While he has not been suspended or dismissed, Stadler’s future is uncertain following a six-hour-long meeting held by the VW Group supervisory board, although the board has delayed any final decision until further notice.  

Leading Audi since 2010, 55-year-old Stadler was taken into custody by the German police on Monday morning following an investigation on charges of fraud and misrepresentation.

“The accused was brought before the investigating judge, who ordered the execution of the pre-trial detention,” the Munich public prosecutor’s office said in a statement.

As a reason for Stadler’s arrest, the Munich public prosecutor’s office cited “evidence suppression”.

It added: “We cannot comment on the substance of our background in the light of the ongoing investigations.
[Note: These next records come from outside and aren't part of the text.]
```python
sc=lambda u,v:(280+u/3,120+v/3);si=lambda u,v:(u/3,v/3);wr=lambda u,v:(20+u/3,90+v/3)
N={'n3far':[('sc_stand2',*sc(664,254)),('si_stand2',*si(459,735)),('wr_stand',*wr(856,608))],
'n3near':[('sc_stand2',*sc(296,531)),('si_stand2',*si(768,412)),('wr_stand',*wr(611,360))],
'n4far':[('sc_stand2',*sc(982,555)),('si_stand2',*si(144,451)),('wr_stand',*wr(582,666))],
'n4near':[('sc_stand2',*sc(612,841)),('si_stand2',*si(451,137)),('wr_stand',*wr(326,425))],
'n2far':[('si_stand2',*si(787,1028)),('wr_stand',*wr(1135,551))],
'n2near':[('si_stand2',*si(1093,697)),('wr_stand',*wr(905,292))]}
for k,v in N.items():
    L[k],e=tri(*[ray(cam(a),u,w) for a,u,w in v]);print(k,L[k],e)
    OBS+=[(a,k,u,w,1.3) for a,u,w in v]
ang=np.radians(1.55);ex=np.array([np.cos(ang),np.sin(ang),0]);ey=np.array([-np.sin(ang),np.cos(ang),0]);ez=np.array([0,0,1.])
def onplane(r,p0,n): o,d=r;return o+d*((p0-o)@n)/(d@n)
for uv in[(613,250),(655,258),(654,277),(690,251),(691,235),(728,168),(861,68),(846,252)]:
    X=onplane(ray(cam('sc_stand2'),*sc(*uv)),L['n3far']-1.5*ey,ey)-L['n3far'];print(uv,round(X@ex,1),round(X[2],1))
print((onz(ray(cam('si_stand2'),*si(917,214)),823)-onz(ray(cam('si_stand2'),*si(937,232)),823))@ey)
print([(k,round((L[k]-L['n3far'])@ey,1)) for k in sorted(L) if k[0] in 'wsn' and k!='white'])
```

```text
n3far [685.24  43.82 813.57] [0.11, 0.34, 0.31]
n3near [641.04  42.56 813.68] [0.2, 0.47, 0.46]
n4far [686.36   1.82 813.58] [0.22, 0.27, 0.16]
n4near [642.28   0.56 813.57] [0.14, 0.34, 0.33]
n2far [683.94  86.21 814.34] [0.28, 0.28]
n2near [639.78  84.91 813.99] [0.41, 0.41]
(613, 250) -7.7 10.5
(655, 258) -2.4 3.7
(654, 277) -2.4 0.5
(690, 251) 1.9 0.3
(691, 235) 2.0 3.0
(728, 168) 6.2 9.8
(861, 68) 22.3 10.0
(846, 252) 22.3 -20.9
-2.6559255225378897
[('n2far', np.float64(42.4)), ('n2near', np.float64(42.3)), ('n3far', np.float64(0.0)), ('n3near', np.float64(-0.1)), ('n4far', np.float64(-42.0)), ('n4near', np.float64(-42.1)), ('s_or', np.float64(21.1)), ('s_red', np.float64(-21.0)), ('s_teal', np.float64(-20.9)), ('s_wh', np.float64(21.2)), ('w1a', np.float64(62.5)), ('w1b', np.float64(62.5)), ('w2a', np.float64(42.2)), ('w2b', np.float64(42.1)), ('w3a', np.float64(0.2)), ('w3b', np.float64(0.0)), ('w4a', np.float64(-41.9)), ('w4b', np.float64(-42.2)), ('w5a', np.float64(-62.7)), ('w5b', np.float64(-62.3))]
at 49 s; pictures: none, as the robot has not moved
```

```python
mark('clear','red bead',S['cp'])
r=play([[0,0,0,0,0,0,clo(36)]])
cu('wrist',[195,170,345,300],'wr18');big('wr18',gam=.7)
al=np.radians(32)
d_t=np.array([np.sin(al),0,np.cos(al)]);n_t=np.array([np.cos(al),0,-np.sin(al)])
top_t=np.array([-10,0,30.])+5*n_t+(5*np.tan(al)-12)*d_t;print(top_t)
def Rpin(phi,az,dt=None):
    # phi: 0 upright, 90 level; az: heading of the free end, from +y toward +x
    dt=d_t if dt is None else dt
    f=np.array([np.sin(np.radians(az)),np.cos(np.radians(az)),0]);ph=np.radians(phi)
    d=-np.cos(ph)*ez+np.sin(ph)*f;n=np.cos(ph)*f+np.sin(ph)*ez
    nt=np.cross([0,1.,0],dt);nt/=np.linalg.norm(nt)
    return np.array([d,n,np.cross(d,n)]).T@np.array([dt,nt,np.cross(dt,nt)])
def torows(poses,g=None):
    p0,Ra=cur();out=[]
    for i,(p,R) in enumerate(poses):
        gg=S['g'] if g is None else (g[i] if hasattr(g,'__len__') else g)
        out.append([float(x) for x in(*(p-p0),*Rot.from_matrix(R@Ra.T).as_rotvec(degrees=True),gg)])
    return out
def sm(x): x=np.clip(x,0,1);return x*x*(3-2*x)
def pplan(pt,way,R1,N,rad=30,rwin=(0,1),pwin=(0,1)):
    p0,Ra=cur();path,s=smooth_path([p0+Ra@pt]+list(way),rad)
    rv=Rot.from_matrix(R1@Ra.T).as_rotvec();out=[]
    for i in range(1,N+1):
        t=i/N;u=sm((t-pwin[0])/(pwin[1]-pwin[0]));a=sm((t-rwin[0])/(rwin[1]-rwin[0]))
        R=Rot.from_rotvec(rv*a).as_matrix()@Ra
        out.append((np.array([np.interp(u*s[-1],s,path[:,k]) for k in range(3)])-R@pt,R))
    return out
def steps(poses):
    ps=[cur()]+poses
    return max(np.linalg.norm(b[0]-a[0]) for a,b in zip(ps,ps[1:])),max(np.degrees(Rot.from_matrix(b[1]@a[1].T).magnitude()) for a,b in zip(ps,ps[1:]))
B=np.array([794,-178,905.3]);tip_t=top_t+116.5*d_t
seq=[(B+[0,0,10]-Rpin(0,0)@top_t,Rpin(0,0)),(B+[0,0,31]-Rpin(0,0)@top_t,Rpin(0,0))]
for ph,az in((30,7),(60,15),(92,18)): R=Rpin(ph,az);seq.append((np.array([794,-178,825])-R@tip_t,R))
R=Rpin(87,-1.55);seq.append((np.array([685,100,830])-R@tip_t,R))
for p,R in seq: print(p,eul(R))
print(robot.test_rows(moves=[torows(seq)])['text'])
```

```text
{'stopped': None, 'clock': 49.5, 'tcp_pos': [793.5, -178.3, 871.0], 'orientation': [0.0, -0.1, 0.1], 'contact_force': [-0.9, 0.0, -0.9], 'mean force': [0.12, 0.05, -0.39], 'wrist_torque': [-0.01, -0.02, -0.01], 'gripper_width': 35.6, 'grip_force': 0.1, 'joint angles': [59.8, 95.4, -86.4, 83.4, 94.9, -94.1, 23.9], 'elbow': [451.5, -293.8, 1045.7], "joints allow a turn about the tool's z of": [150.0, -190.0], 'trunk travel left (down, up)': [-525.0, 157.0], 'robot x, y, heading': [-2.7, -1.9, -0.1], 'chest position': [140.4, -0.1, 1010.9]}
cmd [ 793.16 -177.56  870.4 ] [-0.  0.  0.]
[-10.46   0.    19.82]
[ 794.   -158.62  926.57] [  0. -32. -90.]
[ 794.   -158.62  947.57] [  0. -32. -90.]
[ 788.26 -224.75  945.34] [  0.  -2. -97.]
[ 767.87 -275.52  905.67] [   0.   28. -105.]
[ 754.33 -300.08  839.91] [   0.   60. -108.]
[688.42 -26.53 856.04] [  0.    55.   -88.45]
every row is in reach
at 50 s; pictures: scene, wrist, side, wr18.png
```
For Mr Stadler, the presumption of innocence continues to apply.”

Stadler is currently being questioned by the Munich public prosecutor’s office and will testify this week, according to information obtained by Autocar.

He has continuously denied any wrongdoing in the Dieselgate emissions manipulation scandal. Another Audi board member, Bernd Martens, was named as a key suspect by the same office on 30 May.

German media reports suggest evidence obtained in the recent questioning of other former Audi officials link Stadler to possible diesel emissions manipulation from 2012 onwards.

Stadler’s detention comes one week after German police and members of the Munich public prosecutor’s office raided his private residence in Germany.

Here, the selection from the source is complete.